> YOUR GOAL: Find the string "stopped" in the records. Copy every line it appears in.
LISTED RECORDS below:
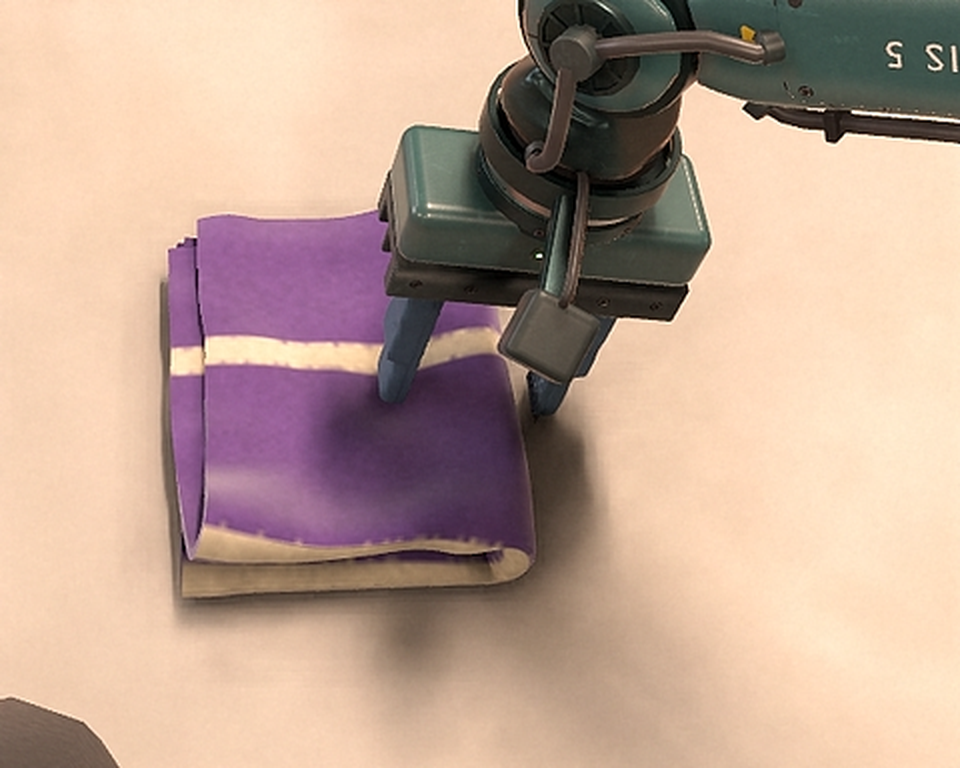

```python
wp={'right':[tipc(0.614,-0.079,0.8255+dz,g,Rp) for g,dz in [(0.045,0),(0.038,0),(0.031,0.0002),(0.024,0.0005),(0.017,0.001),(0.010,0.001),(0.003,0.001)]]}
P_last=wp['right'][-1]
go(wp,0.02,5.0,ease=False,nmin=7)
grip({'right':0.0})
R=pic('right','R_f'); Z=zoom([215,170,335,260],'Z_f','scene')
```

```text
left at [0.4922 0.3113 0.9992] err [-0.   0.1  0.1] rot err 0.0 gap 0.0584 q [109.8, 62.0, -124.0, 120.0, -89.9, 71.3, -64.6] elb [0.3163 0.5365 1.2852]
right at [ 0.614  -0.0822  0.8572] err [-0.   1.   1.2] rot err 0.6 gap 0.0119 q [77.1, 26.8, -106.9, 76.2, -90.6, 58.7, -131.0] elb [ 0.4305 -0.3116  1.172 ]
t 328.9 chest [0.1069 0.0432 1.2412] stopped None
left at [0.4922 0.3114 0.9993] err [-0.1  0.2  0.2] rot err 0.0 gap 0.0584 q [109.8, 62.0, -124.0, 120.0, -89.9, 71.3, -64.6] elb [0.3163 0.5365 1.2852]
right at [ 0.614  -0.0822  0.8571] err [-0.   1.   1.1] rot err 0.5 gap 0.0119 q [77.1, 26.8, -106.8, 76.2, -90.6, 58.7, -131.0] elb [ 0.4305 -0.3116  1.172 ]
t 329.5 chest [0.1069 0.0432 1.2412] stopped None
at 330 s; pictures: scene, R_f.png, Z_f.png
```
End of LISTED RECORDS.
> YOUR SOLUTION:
t 328.9 chest [0.1069 0.0432 1.2412] stopped None
t 329.5 chest [0.1069 0.0432 1.2412] stopped None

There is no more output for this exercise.